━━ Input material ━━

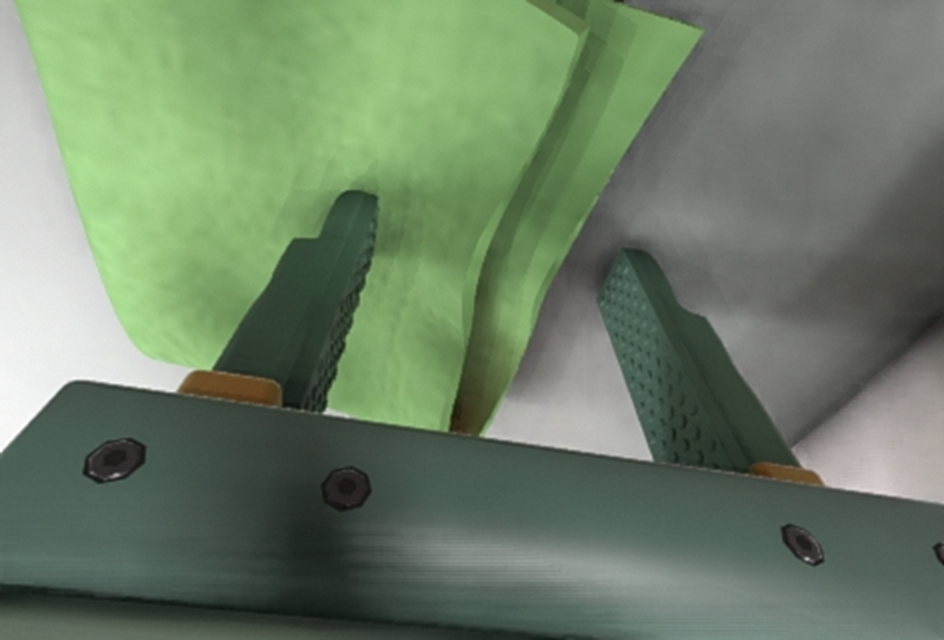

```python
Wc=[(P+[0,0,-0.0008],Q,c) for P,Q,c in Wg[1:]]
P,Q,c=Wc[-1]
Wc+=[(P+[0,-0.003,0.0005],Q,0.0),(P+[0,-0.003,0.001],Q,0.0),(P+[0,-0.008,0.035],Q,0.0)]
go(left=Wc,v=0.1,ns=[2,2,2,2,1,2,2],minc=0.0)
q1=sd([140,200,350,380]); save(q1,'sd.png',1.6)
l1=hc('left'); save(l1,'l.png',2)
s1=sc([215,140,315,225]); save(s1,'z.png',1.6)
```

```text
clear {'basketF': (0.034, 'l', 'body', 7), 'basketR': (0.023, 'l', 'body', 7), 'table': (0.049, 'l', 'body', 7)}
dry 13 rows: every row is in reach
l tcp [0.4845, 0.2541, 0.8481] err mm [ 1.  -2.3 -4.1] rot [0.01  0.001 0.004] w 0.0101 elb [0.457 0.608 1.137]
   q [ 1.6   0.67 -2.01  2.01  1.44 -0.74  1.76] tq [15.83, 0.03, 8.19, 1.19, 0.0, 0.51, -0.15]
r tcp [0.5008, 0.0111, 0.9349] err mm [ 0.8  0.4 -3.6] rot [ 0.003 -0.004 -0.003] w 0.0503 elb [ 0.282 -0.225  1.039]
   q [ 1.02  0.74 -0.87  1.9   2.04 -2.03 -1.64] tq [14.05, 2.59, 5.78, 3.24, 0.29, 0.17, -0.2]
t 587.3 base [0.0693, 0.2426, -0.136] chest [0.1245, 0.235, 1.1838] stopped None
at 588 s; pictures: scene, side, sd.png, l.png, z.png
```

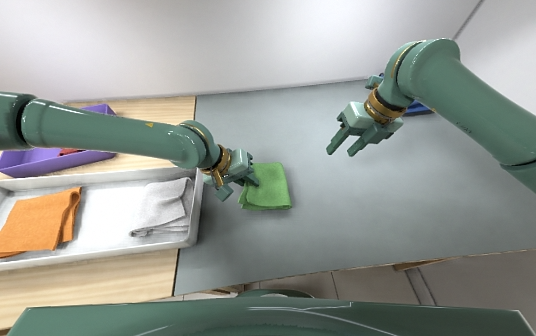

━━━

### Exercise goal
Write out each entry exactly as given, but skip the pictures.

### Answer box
```python
Wc=[(P+[0,0,-0.0008],Q,c) for P,Q,c in Wg[1:]]
P,Q,c=Wc[-1]
Wc+=[(P+[0,-0.003,0.0005],Q,0.0),(P+[0,-0.003,0.001],Q,0.0),(P+[0,-0.008,0.035],Q,0.0)]
go(left=Wc,v=0.1,ns=[2,2,2,2,1,2,2],minc=0.0)
q1=sd([140,200,350,380]); save(q1,'sd.png',1.6)
l1=hc('left'); save(l1,'l.png',2)
s1=sc([215,140,315,225]); save(s1,'z.png',1.6)
```

```text
clear {'basketF': (0.034, 'l', 'body', 7), 'basketR': (0.023, 'l', 'body', 7), 'table': (0.049, 'l', 'body', 7)}
dry 13 rows: every row is in reach
l tcp [0.4845, 0.2541, 0.8481] err mm [ 1.  -2.3 -4.1] rot [0.01  0.001 0.004] w 0.0101 elb [0.457 0.608 1.137]
   q [ 1.6   0.67 -2.01  2.01  1.44 -0.74  1.76] tq [15.83, 0.03, 8.19, 1.19, 0.0, 0.51, -0.15]
r tcp [0.5008, 0.0111, 0.9349] err mm [ 0.8  0.4 -3.6] rot [ 0.003 -0.004 -0.003] w 0.0503 elb [ 0.282 -0.225  1.039]
   q [ 1.02  0.74 -0.87  1.9   2.04 -2.03 -1.64] tq [14.05, 2.59, 5.78, 3.24, 0.29, 0.17, -0.2]
t 587.3 base [0.0693, 0.2426, -0.136] chest [0.1245, 0.235, 1.1838] stopped None
at 588 s; pictures: scene, side, sd.png, l.png, z.png
```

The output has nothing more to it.